First, we split the string into a list of words. Then we iterate through each word, using the get() method to check if the word is already in the dictionary and to set a default value of zero if it’s not. The word’s count is then incremented by one.

Method 2: Using collections.defaultdict

The defaultdict type from the collections module eliminates the need to check if a word is already a key in the dictionary. It provides a default value for new keys, which, in this case, is set to int(), which defaults to zero.

Here’s an example:

from collections import defaultdict
text = "apple banana apple orange apple grape"
word_counts = defaultdict(int)
for word in text.split():
    word_counts[word] += 1
print(dict(word_counts))

The output of this code snippet:

{'apple': 3, 'banana': 1, 'orange': 1, 'grape': 1}

Using defaultdict we don’t need to use get() to handle new words. Each word is simply added to the defaultdict and counted without additional checks, making this slightly cleaner and more efficient.

Method 3: Using collections.Counter

Python’s collections module has the Counter class specifically designed for counting hashable objects – perfect for our use case of counting words. It not only simplifies the code but also provides a more readable and efficient solution.

Here’s an example:

from collections import Counter
text = "apple banana apple orange apple grape"
word_counts = Counter(text.split())
print(word_counts)

The output of this code snippet:

Counter({'apple': 3, 'banana': 1, 'orange': 1, 'grape': 1})

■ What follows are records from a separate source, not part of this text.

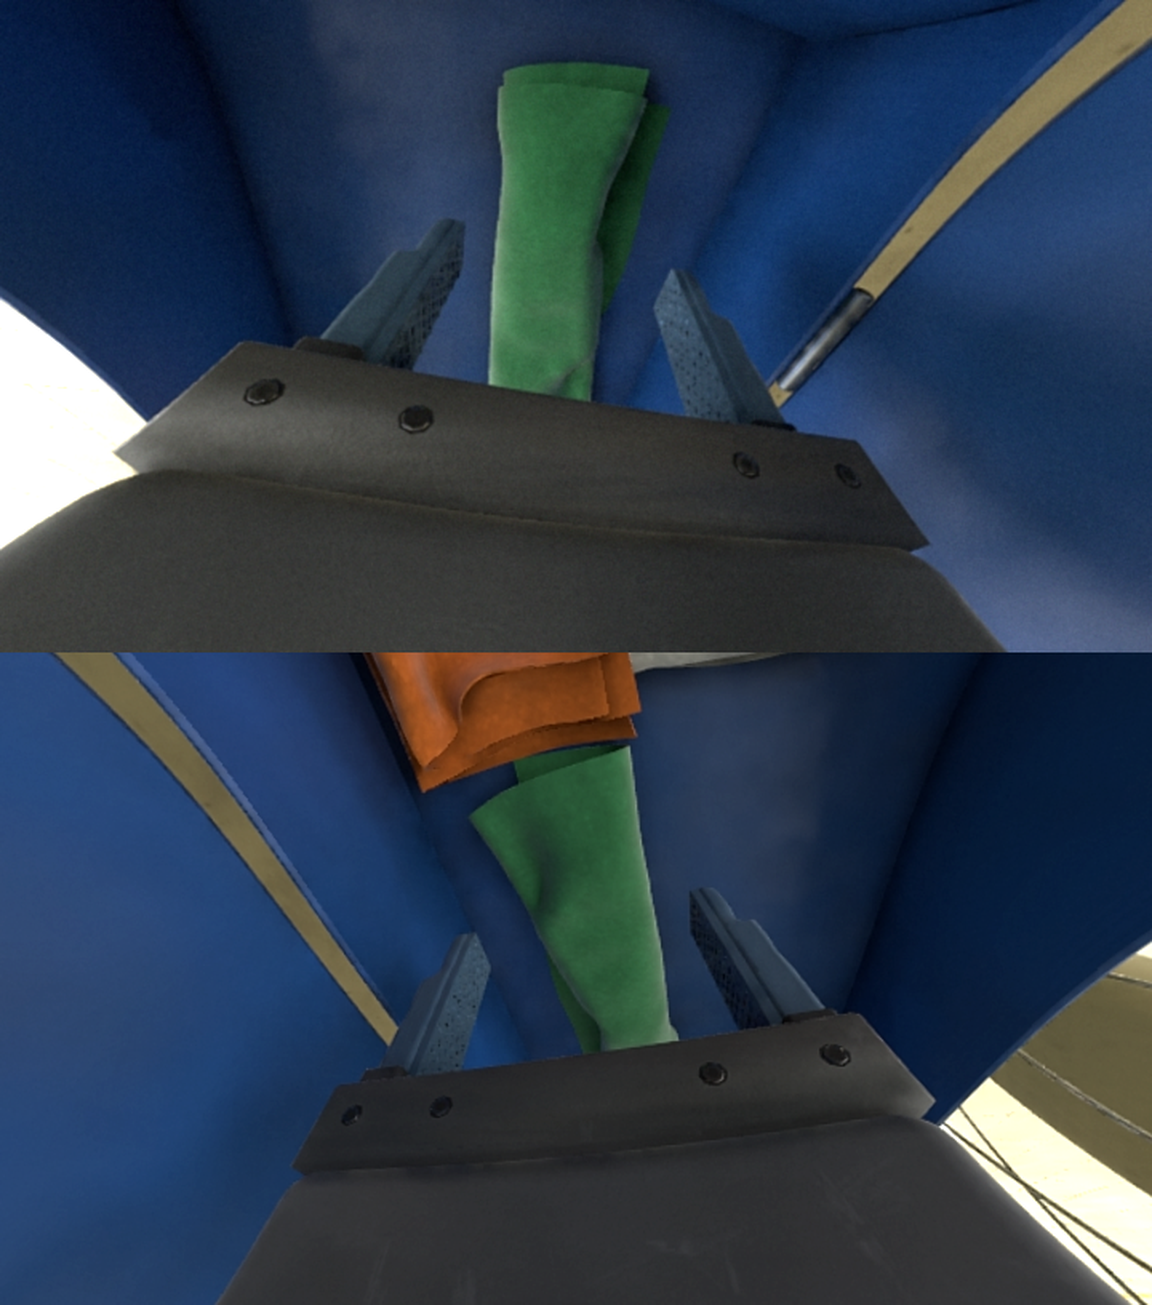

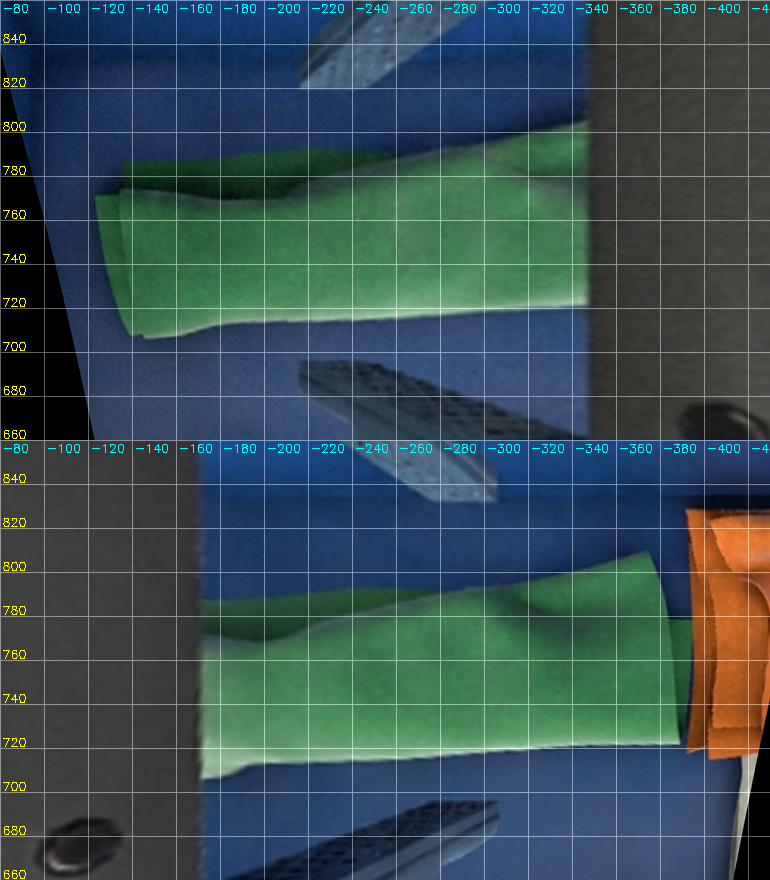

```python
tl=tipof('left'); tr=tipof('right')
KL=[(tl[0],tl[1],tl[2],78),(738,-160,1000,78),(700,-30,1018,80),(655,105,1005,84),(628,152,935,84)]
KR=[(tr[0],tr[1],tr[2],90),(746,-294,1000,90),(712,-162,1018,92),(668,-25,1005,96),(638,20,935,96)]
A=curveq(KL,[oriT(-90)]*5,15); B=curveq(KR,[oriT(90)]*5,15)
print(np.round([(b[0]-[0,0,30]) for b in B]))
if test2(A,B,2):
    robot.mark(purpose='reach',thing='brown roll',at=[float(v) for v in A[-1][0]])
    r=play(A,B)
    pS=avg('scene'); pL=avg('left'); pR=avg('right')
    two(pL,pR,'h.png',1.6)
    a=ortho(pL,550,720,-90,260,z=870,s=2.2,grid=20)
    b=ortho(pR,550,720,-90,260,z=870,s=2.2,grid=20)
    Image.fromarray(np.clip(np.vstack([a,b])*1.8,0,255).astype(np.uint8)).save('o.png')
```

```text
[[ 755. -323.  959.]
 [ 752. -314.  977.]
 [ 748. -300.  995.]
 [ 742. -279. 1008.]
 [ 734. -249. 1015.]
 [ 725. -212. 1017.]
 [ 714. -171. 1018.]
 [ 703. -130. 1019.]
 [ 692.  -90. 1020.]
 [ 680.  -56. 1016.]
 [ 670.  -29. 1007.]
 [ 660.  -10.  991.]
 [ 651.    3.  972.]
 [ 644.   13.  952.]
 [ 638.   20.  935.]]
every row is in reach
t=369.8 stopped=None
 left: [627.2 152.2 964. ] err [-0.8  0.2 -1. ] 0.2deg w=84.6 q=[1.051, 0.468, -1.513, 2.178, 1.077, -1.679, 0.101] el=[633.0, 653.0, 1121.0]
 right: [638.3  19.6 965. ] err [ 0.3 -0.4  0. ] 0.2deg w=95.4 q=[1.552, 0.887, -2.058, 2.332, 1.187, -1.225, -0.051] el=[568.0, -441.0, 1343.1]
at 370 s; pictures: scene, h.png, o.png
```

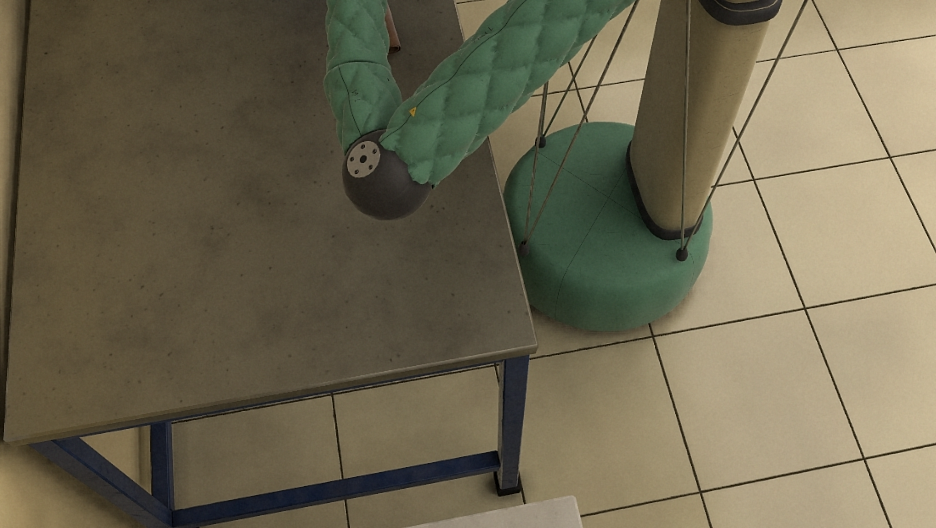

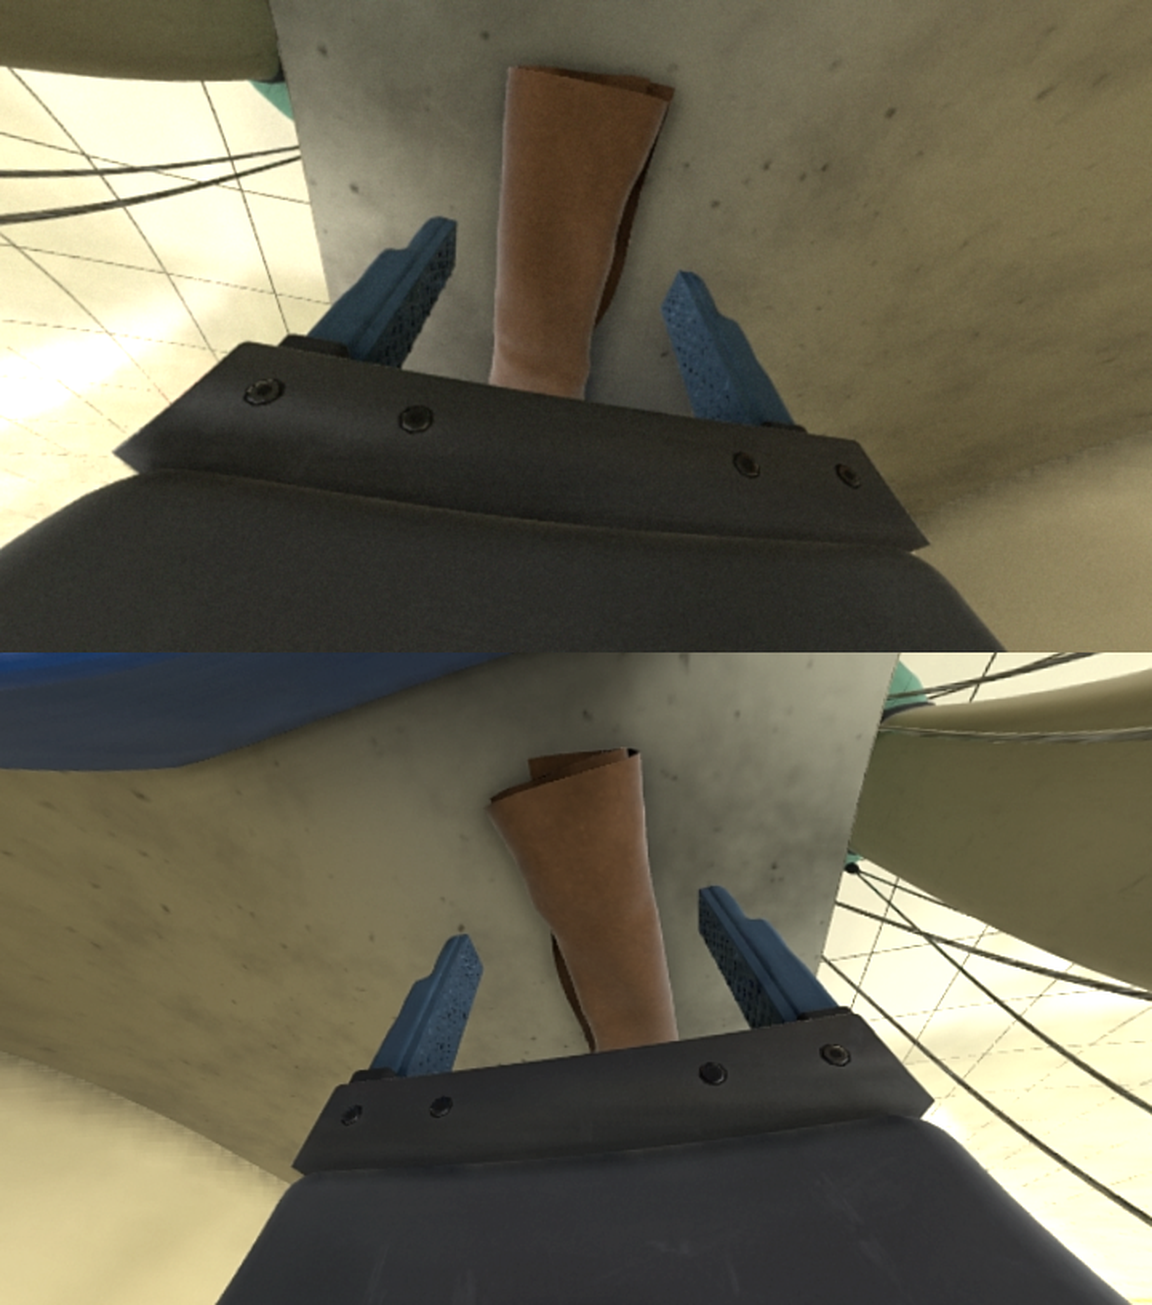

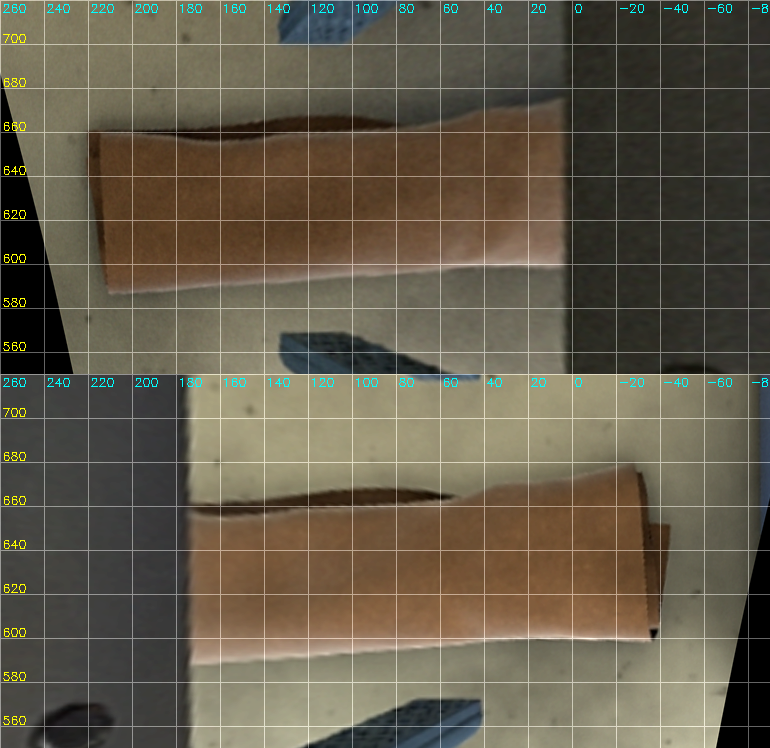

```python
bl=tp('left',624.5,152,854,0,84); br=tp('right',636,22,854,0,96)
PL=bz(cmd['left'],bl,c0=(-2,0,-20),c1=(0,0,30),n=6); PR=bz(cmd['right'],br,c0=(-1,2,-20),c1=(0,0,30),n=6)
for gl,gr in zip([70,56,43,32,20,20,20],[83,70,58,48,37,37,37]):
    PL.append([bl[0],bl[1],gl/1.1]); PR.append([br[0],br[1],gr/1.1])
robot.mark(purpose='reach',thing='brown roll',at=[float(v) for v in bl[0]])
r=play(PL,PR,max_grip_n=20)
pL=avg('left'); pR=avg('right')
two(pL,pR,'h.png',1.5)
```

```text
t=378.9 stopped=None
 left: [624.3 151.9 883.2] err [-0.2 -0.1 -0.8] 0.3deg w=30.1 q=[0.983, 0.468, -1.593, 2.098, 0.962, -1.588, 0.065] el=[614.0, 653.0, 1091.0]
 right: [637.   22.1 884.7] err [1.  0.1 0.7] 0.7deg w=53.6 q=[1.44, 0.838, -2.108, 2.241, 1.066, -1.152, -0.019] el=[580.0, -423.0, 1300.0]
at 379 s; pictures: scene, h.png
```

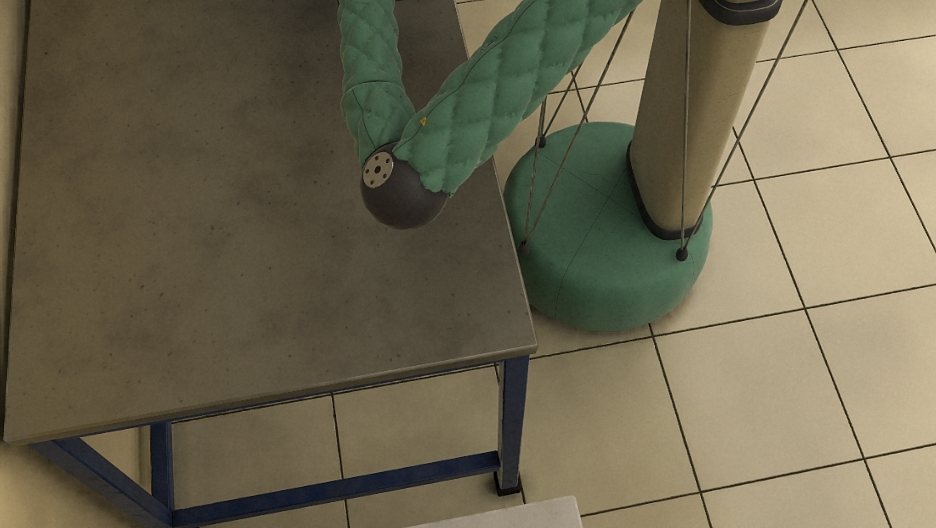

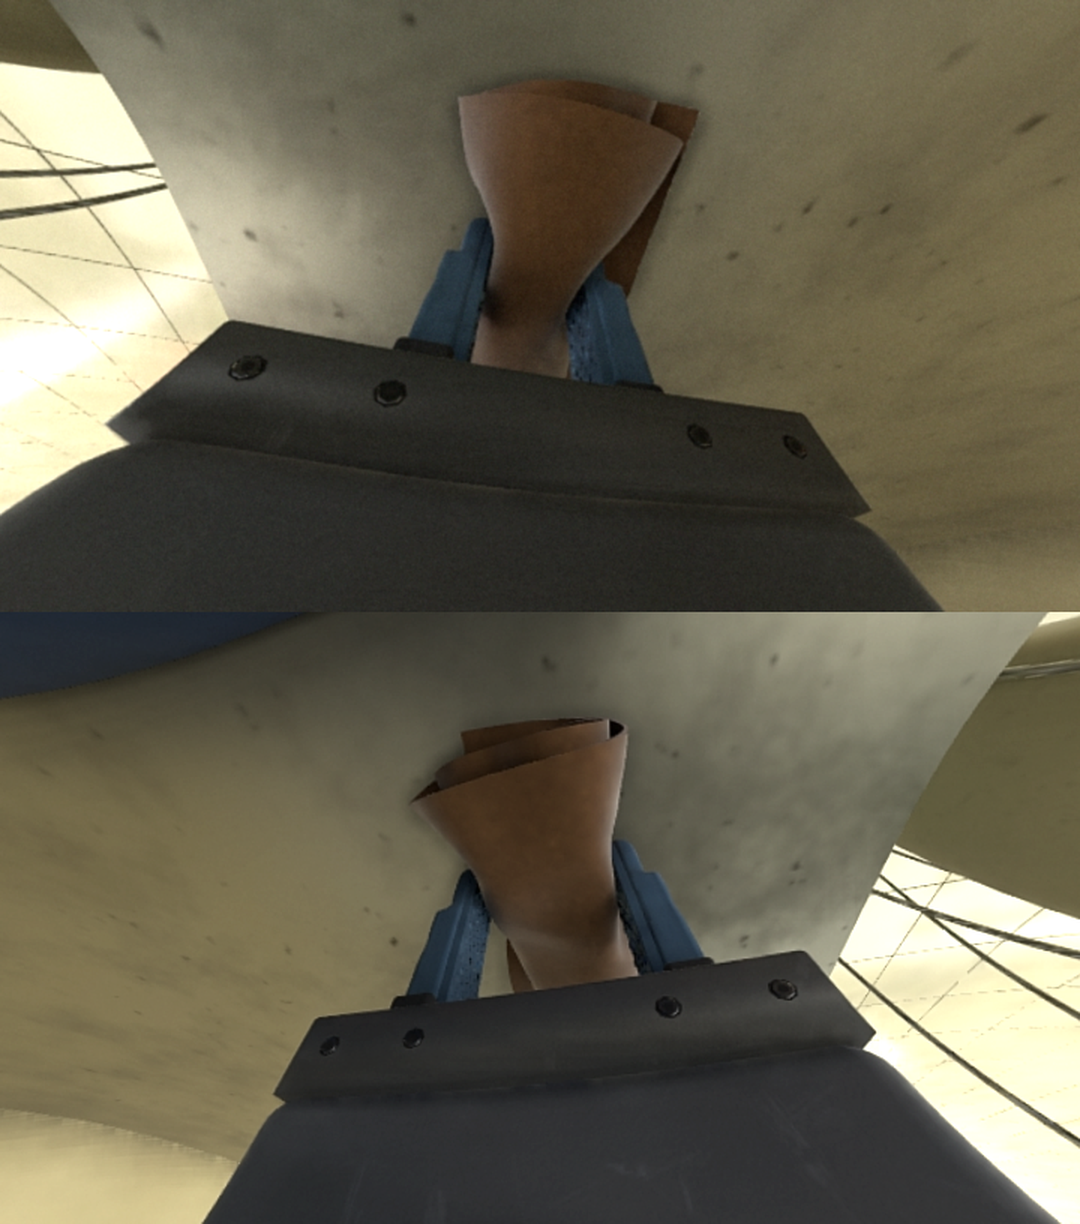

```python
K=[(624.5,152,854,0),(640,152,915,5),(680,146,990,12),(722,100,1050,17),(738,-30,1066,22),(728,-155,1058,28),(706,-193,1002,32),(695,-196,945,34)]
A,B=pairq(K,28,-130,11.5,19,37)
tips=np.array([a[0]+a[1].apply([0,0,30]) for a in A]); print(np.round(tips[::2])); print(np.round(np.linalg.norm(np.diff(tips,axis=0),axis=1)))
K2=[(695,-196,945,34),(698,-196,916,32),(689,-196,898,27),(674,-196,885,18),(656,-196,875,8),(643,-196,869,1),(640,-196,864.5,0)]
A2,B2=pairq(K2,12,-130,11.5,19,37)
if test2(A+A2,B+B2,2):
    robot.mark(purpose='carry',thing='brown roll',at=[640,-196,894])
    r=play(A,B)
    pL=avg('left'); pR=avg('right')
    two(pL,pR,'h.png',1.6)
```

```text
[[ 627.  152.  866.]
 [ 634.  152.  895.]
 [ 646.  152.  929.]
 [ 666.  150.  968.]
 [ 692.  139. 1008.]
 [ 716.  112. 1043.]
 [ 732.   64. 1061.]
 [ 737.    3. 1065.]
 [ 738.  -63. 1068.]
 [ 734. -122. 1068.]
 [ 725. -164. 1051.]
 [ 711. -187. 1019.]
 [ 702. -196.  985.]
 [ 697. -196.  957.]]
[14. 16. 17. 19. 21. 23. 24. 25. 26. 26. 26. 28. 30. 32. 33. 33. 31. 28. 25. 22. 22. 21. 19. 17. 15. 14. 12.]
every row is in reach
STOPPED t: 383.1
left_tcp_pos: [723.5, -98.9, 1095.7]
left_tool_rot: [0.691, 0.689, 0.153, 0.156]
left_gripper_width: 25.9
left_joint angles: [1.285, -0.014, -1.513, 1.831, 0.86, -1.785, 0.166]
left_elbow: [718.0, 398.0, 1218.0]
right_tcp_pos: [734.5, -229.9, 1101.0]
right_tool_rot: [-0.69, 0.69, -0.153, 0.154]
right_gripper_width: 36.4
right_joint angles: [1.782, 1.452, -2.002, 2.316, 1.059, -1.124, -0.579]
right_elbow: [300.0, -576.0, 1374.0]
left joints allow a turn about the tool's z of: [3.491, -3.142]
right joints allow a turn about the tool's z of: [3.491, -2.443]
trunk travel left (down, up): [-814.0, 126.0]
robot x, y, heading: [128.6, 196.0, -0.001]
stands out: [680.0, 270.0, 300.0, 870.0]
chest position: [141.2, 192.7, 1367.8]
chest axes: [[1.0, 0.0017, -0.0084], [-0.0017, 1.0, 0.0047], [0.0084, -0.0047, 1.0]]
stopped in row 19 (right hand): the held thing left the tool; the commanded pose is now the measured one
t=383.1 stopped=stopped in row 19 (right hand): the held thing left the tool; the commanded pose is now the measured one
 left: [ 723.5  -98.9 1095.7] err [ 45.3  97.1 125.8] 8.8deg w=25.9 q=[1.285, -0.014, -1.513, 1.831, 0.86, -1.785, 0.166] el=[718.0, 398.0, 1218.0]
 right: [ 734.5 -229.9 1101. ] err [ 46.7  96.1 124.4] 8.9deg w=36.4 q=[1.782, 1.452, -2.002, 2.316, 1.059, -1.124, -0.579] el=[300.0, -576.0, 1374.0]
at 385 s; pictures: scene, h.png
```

In this snippet, we use the Counter class to automatically create a dictionary where the keys are words and the values are their counts. This eliminates the loop needed in other methods, making the code more concise and efficient.

Method 4: Using Python’s Dictionary Comprehension

Dictionary Comprehension in Python can be used for creating a dictionary that represents word frequency by combining it with the set function (to avoid repeated counting) and the list.count() method to count occurrences.

Here’s an example:

text = "apple banana apple orange apple grape"
word_list = text.split()
word_counts = {word: word_list.count(word) for word in set(word_list)}
print(word_counts)

The output of this code snippet:

{'banana': 1, 'orange': 1, 'apple': 3, 'grape': 1}

This snippet illustrated dictionary comprehension with the set function to create a unique set of words. Iteration is done only once for each unique word and its count is determined by the list.count() method.

Bonus One-Liner Method 5: Using map() and dict()

A one-liner solution that employs a combination of map() to apply the counting process and dict() to convert the resulting iterable of tuples into a dictionary. This method is very concise but might sacrifice some readability.

Here’s an example:

text = "apple banana apple orange apple grape"
word_counts = dict(map(lambda word: (word, text.split().count(word)), set(text.split())))
print(word_counts)

The output of this code snippet:

{'banana': 1, 'orange': 1, 'apple': 3, 'grape': 1}

The snippet uses lambda inside the map() function to create a tuple for each unique word and its frequency from the split string. These tuples are then converted into a dictionary with the dict() constructor.

Summary/Discussion

  • Method 1: Using a Regular Dictionary. Strength: Straightforward and simple. Weakness: Requires manual handling of word existence checks.
  • Method 2: Using collections.defaultdict. Strength: More readable and more efficient than a standard dictionary. Weakness: Introduces an external module dependency.
  • Method 3: Using collections.Counter. Strength: Explicitly designed for counting, thus efficient and very readable. Weakness: Depends on collections module, but it’s a standard library in Python, so it’s not significant.
  • Method 4: Using Python’s Dictionary Comprehension. Strength: Compact and Pythonic. Weakness: Potentially less efficient due to use of list.count() inside a comprehension.
  • Bonus Method 5: Using map() and dict(). Strength: Very concise one-liner method. Weakness: Possibly less readable and not as performant when dealing with large datasets.